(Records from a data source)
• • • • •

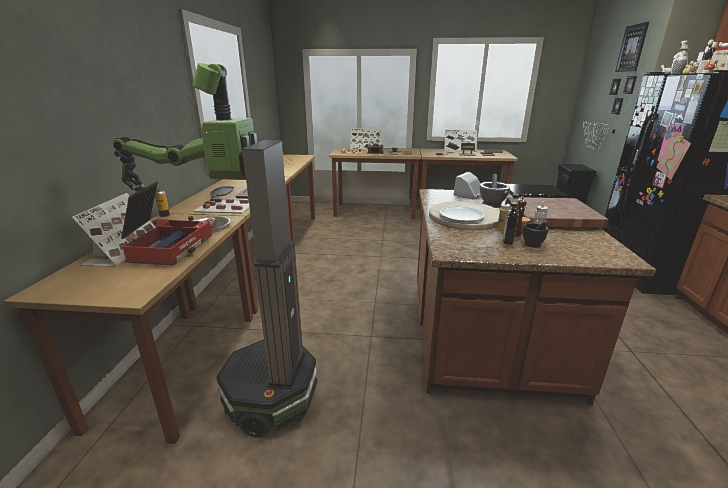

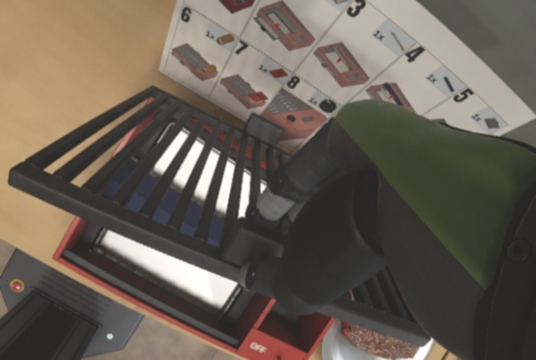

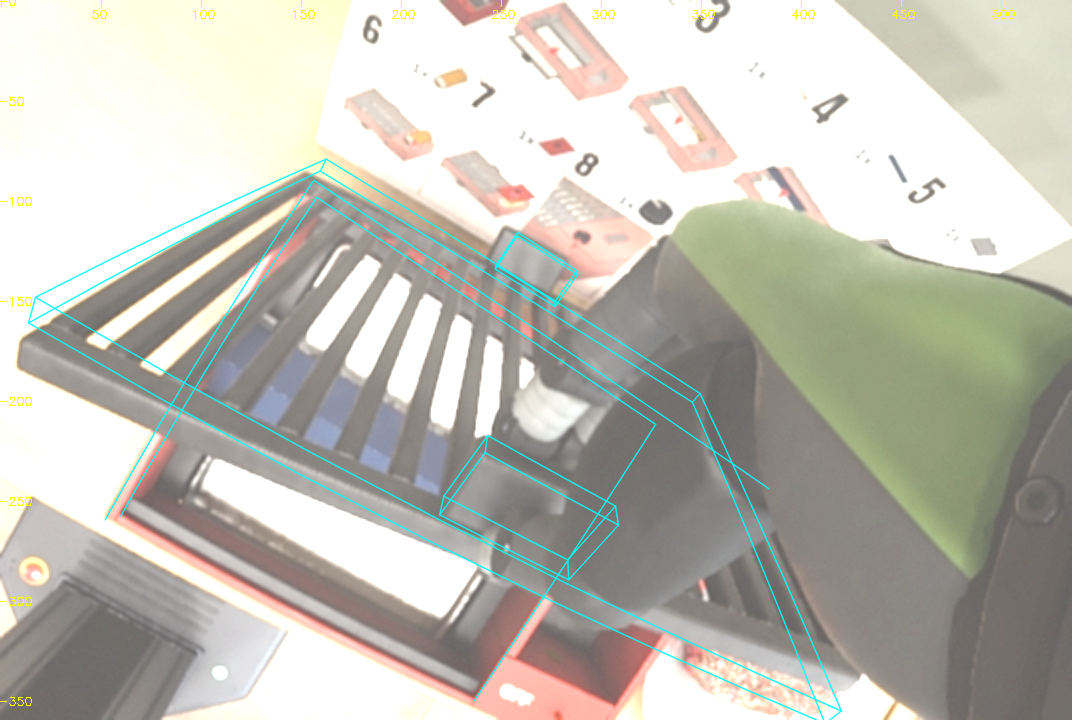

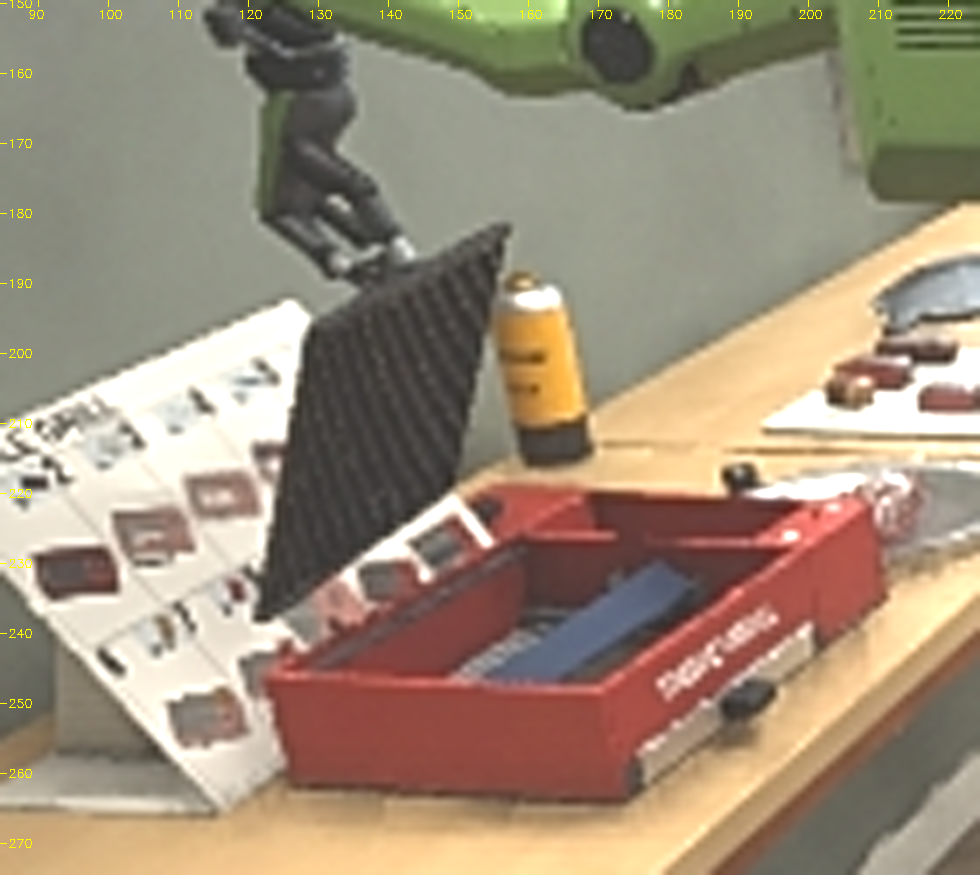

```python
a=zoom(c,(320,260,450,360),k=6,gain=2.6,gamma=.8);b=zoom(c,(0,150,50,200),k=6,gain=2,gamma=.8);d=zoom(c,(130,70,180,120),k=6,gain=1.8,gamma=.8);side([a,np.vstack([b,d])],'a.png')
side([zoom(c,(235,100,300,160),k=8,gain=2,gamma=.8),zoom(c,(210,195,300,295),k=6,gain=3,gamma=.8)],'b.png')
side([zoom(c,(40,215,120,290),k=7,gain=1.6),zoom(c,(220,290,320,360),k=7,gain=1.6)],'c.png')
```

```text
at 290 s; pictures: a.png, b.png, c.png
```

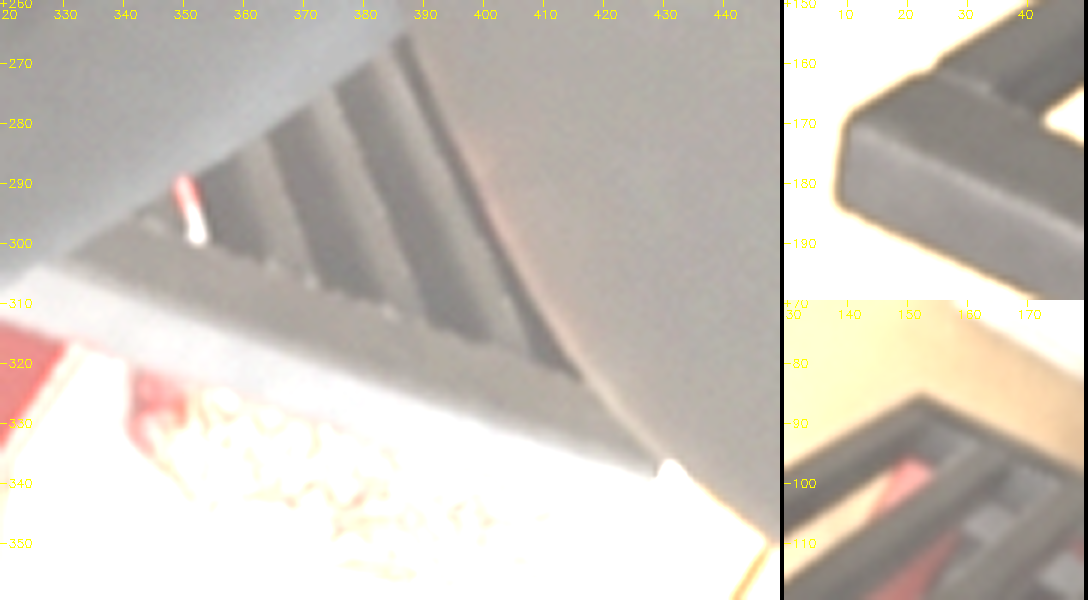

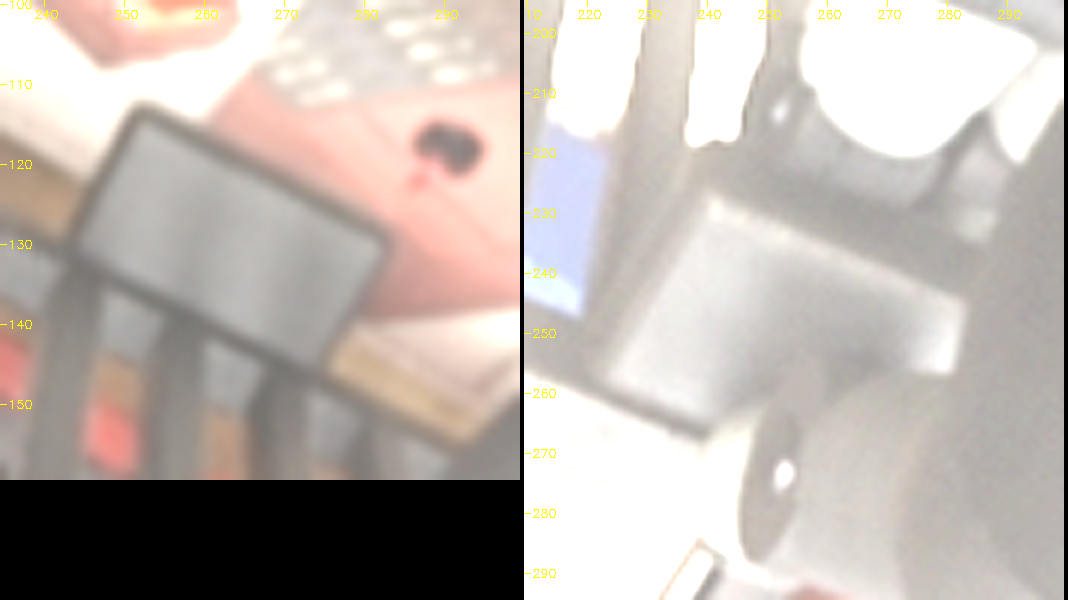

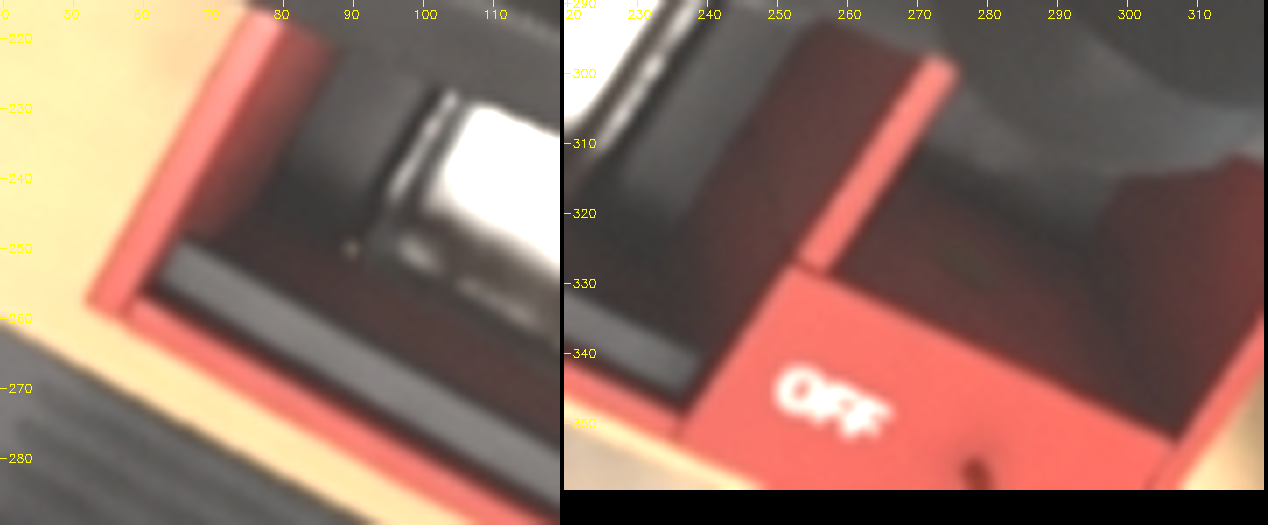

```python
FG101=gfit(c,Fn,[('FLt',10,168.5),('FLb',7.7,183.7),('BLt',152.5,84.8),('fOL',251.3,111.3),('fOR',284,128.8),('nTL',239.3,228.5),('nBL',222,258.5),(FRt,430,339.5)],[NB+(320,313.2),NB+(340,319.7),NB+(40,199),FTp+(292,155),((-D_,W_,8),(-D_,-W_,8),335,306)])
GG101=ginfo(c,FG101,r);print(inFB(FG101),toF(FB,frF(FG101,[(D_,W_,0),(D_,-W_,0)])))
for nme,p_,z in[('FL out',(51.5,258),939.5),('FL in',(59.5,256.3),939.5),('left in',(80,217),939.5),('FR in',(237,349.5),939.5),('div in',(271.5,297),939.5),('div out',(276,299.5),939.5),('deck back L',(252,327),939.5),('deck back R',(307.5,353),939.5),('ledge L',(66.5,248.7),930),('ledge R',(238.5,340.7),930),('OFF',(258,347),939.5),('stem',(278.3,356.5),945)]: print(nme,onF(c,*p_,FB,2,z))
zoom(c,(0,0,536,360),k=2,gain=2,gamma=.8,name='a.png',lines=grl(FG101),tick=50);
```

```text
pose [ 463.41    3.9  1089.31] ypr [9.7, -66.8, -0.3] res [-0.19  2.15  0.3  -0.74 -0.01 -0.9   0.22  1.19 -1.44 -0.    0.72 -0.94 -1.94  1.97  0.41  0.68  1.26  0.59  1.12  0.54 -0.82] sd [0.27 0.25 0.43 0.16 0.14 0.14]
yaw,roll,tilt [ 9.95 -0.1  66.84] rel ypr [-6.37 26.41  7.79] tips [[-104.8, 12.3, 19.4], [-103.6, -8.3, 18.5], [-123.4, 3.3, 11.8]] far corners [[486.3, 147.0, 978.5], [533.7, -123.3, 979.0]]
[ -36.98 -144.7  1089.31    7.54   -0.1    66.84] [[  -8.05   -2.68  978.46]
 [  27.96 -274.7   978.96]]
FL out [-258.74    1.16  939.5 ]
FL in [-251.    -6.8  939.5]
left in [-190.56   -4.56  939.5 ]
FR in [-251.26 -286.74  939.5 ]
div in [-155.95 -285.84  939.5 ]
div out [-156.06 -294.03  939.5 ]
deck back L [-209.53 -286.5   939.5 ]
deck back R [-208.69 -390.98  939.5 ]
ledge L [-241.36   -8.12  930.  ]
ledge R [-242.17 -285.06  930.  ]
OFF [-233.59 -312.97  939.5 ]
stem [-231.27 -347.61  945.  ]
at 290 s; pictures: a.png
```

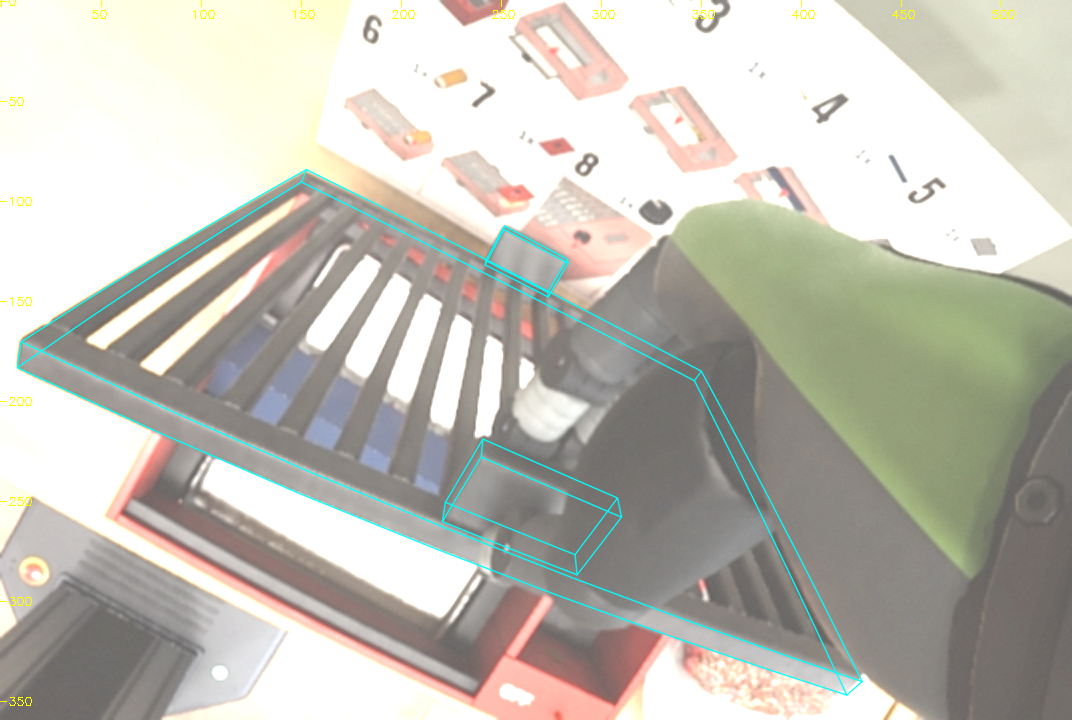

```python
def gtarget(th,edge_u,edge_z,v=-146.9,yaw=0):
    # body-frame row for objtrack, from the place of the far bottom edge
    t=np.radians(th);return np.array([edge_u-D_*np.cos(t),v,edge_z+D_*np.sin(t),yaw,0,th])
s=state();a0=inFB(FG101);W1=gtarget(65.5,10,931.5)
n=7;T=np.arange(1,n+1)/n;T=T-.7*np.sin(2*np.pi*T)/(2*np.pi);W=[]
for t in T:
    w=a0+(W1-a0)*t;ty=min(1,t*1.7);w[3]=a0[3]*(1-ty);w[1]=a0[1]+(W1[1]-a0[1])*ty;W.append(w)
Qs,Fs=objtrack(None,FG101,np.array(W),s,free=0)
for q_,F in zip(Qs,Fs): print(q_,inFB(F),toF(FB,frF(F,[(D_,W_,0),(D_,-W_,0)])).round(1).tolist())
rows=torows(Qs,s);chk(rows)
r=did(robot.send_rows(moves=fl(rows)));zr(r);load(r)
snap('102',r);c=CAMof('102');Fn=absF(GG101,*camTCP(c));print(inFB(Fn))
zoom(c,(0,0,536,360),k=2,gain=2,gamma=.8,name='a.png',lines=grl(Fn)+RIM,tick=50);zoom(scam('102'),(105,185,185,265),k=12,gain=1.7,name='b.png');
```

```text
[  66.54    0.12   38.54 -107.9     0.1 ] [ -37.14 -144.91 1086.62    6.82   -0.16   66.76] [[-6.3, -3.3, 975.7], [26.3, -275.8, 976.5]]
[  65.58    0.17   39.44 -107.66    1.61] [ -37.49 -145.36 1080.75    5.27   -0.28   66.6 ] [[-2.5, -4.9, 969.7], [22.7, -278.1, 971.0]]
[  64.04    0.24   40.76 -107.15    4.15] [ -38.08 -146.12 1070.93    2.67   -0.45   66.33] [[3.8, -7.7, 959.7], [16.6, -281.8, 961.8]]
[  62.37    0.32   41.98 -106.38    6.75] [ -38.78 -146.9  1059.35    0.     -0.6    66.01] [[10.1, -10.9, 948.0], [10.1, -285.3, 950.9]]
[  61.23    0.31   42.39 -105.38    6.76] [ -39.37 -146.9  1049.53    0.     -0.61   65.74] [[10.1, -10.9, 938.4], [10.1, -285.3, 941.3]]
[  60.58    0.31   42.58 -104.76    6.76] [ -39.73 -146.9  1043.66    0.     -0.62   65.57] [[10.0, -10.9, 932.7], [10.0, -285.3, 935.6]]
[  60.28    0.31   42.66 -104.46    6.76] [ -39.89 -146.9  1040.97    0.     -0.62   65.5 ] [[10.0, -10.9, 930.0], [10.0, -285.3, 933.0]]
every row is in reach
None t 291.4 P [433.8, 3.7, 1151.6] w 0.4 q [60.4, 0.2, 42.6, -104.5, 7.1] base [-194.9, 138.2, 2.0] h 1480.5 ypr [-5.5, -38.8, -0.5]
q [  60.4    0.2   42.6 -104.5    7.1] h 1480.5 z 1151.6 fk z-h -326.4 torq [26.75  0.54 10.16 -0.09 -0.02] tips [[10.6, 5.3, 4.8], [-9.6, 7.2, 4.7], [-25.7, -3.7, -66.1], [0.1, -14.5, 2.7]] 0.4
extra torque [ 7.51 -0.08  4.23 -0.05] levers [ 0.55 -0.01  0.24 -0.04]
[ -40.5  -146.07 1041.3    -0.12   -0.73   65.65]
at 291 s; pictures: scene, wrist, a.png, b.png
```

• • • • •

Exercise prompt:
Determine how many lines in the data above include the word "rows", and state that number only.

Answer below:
2